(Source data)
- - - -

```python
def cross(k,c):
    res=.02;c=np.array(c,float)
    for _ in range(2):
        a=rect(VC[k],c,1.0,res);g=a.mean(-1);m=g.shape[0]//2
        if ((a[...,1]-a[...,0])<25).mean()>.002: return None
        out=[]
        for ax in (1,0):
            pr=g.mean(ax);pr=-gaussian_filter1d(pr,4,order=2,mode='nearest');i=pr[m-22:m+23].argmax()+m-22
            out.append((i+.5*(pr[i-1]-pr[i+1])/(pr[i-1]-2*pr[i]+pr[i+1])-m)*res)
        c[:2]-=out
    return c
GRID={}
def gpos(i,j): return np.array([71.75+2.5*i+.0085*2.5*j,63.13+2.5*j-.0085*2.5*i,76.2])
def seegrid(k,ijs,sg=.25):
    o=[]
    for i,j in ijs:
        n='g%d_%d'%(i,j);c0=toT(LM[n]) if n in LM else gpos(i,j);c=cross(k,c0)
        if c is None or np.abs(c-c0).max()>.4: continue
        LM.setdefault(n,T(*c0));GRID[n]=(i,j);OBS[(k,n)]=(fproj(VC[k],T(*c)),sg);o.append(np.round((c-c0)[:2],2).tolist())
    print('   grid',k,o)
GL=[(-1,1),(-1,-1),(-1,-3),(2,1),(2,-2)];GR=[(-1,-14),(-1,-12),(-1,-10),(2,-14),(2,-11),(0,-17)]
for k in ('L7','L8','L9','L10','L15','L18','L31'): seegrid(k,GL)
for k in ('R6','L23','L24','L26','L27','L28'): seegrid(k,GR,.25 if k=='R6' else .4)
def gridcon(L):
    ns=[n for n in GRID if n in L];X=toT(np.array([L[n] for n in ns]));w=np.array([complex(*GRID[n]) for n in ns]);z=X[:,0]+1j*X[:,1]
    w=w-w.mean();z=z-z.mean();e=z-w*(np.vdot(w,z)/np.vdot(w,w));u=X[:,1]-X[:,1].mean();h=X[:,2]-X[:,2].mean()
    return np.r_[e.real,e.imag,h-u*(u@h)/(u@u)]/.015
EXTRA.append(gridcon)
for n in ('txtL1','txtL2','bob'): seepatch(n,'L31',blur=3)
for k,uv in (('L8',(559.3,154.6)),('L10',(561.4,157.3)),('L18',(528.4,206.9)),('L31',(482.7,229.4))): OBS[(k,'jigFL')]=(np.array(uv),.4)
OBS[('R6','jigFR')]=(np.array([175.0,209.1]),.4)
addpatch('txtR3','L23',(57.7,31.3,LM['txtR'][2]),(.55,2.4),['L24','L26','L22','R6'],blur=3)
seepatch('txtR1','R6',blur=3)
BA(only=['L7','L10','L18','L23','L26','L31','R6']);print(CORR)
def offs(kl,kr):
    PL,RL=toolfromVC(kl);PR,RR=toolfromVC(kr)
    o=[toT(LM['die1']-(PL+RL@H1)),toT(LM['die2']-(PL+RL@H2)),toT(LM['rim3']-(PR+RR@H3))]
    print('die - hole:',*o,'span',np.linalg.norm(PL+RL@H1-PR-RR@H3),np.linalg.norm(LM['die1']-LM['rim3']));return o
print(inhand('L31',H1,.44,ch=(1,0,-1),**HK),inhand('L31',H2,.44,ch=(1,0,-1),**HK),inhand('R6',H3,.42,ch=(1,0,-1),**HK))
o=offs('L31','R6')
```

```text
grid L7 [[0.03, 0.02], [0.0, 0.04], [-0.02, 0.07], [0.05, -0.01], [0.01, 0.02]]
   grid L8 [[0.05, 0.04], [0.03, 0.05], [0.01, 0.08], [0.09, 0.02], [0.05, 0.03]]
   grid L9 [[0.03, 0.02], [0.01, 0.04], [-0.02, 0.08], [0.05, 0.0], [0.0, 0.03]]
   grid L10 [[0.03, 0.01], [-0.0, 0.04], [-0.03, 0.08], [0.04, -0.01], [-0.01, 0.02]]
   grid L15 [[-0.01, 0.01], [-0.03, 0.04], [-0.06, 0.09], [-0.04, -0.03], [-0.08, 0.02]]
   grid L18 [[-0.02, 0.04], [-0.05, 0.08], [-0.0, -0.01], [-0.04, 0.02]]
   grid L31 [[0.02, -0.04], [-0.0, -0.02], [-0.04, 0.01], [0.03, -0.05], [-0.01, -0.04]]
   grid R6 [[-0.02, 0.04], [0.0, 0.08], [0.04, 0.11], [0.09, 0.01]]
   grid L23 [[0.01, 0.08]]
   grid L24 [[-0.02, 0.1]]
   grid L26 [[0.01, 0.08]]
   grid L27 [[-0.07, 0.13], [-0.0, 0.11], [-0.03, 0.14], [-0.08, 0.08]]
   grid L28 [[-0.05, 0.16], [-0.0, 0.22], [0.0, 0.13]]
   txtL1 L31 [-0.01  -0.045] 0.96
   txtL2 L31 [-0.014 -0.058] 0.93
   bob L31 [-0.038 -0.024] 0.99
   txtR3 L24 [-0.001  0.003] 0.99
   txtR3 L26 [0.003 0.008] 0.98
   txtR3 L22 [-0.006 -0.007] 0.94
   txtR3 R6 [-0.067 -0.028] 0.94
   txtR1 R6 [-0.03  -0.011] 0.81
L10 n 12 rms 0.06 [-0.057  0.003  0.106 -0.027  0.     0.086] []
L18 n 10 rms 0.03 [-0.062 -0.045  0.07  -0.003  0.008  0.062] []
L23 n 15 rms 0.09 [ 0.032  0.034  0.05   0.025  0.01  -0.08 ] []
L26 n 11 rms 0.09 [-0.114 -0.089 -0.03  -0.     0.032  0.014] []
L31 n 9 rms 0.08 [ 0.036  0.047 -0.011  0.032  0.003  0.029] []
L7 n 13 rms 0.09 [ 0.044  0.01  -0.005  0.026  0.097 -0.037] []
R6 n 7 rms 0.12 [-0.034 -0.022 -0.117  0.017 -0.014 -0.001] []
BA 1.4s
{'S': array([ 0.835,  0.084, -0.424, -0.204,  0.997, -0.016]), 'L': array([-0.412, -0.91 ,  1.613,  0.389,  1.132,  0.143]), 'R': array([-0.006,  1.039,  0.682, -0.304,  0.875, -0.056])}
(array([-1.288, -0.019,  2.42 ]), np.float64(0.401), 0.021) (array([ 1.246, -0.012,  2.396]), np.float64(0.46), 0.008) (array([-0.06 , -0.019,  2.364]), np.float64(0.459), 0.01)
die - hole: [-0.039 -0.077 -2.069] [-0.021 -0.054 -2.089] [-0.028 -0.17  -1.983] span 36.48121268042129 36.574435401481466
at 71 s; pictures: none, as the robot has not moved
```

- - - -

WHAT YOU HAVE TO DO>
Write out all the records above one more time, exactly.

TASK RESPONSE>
```python
def cross(k,c):
    res=.02;c=np.array(c,float)
    for _ in range(2):
        a=rect(VC[k],c,1.0,res);g=a.mean(-1);m=g.shape[0]//2
        if ((a[...,1]-a[...,0])<25).mean()>.002: return None
        out=[]
        for ax in (1,0):
            pr=g.mean(ax);pr=-gaussian_filter1d(pr,4,order=2,mode='nearest');i=pr[m-22:m+23].argmax()+m-22
            out.append((i+.5*(pr[i-1]-pr[i+1])/(pr[i-1]-2*pr[i]+pr[i+1])-m)*res)
        c[:2]-=out
    return c
GRID={}
def gpos(i,j): return np.array([71.75+2.5*i+.0085*2.5*j,63.13+2.5*j-.0085*2.5*i,76.2])
def seegrid(k,ijs,sg=.25):
    o=[]
    for i,j in ijs:
        n='g%d_%d'%(i,j);c0=toT(LM[n]) if n in LM else gpos(i,j);c=cross(k,c0)
        if c is None or np.abs(c-c0).max()>.4: continue
        LM.setdefault(n,T(*c0));GRID[n]=(i,j);OBS[(k,n)]=(fproj(VC[k],T(*c)),sg);o.append(np.round((c-c0)[:2],2).tolist())
    print('   grid',k,o)
GL=[(-1,1),(-1,-1),(-1,-3),(2,1),(2,-2)];GR=[(-1,-14),(-1,-12),(-1,-10),(2,-14),(2,-11),(0,-17)]
for k in ('L7','L8','L9','L10','L15','L18','L31'): seegrid(k,GL)
for k in ('R6','L23','L24','L26','L27','L28'): seegrid(k,GR,.25 if k=='R6' else .4)
def gridcon(L):
    ns=[n for n in GRID if n in L];X=toT(np.array([L[n] for n in ns]));w=np.array([complex(*GRID[n]) for n in ns]);z=X[:,0]+1j*X[:,1]
    w=w-w.mean();z=z-z.mean();e=z-w*(np.vdot(w,z)/np.vdot(w,w));u=X[:,1]-X[:,1].mean();h=X[:,2]-X[:,2].mean()
    return np.r_[e.real,e.imag,h-u*(u@h)/(u@u)]/.015
EXTRA.append(gridcon)
for n in ('txtL1','txtL2','bob'): seepatch(n,'L31',blur=3)
for k,uv in (('L8',(559.3,154.6)),('L10',(561.4,157.3)),('L18',(528.4,206.9)),('L31',(482.7,229.4))): OBS[(k,'jigFL')]=(np.array(uv),.4)
OBS[('R6','jigFR')]=(np.array([175.0,209.1]),.4)
addpatch('txtR3','L23',(57.7,31.3,LM['txtR'][2]),(.55,2.4),['L24','L26','L22','R6'],blur=3)
seepatch('txtR1','R6',blur=3)
BA(only=['L7','L10','L18','L23','L26','L31','R6']);print(CORR)
def offs(kl,kr):
    PL,RL=toolfromVC(kl);PR,RR=toolfromVC(kr)
    o=[toT(LM['die1']-(PL+RL@H1)),toT(LM['die2']-(PL+RL@H2)),toT(LM['rim3']-(PR+RR@H3))]
    print('die - hole:',*o,'span',np.linalg.norm(PL+RL@H1-PR-RR@H3),np.linalg.norm(LM['die1']-LM['rim3']));return o
print(inhand('L31',H1,.44,ch=(1,0,-1),**HK),inhand('L31',H2,.44,ch=(1,0,-1),**HK),inhand('R6',H3,.42,ch=(1,0,-1),**HK))
o=offs('L31','R6')
```

```text
grid L7 [[0.03, 0.02], [0.0, 0.04], [-0.02, 0.07], [0.05, -0.01], [0.01, 0.02]]
   grid L8 [[0.05, 0.04], [0.03, 0.05], [0.01, 0.08], [0.09, 0.02], [0.05, 0.03]]
   grid L9 [[0.03, 0.02], [0.01, 0.04], [-0.02, 0.08], [0.05, 0.0], [0.0, 0.03]]
   grid L10 [[0.03, 0.01], [-0.0, 0.04], [-0.03, 0.08], [0.04, -0.01], [-0.01, 0.02]]
   grid L15 [[-0.01, 0.01], [-0.03, 0.04], [-0.06, 0.09], [-0.04, -0.03], [-0.08, 0.02]]
   grid L18 [[-0.02, 0.04], [-0.05, 0.08], [-0.0, -0.01], [-0.04, 0.02]]
   grid L31 [[0.02, -0.04], [-0.0, -0.02], [-0.04, 0.01], [0.03, -0.05], [-0.01, -0.04]]
   grid R6 [[-0.02, 0.04], [0.0, 0.08], [0.04, 0.11], [0.09, 0.01]]
   grid L23 [[0.01, 0.08]]
   grid L24 [[-0.02, 0.1]]
   grid L26 [[0.01, 0.08]]
   grid L27 [[-0.07, 0.13], [-0.0, 0.11], [-0.03, 0.14], [-0.08, 0.08]]
   grid L28 [[-0.05, 0.16], [-0.0, 0.22], [0.0, 0.13]]
   txtL1 L31 [-0.01  -0.045] 0.96
   txtL2 L31 [-0.014 -0.058] 0.93
   bob L31 [-0.038 -0.024] 0.99
   txtR3 L24 [-0.001  0.003] 0.99
   txtR3 L26 [0.003 0.008] 0.98
   txtR3 L22 [-0.006 -0.007] 0.94
   txtR3 R6 [-0.067 -0.028] 0.94
   txtR1 R6 [-0.03  -0.011] 0.81
L10 n 12 rms 0.06 [-0.057  0.003  0.106 -0.027  0.     0.086] []
L18 n 10 rms 0.03 [-0.062 -0.045  0.07  -0.003  0.008  0.062] []
L23 n 15 rms 0.09 [ 0.032  0.034  0.05   0.025  0.01  -0.08 ] []
L26 n 11 rms 0.09 [-0.114 -0.089 -0.03  -0.     0.032  0.014] []
L31 n 9 rms 0.08 [ 0.036  0.047 -0.011  0.032  0.003  0.029] []
L7 n 13 rms 0.09 [ 0.044  0.01  -0.005  0.026  0.097 -0.037] []
R6 n 7 rms 0.12 [-0.034 -0.022 -0.117  0.017 -0.014 -0.001] []
BA 1.4s
{'S': array([ 0.835,  0.084, -0.424, -0.204,  0.997, -0.016]), 'L': array([-0.412, -0.91 ,  1.613,  0.389,  1.132,  0.143]), 'R': array([-0.006,  1.039,  0.682, -0.304,  0.875, -0.056])}
(array([-1.288, -0.019,  2.42 ]), np.float64(0.401), 0.021) (array([ 1.246, -0.012,  2.396]), np.float64(0.46), 0.008) (array([-0.06 , -0.019,  2.364]), np.float64(0.459), 0.01)
die - hole: [-0.039 -0.077 -2.069] [-0.021 -0.054 -2.089] [-0.028 -0.17  -1.983] span 36.48121268042129 36.574435401481466
at 71 s; pictures: none, as the robot has not moved
```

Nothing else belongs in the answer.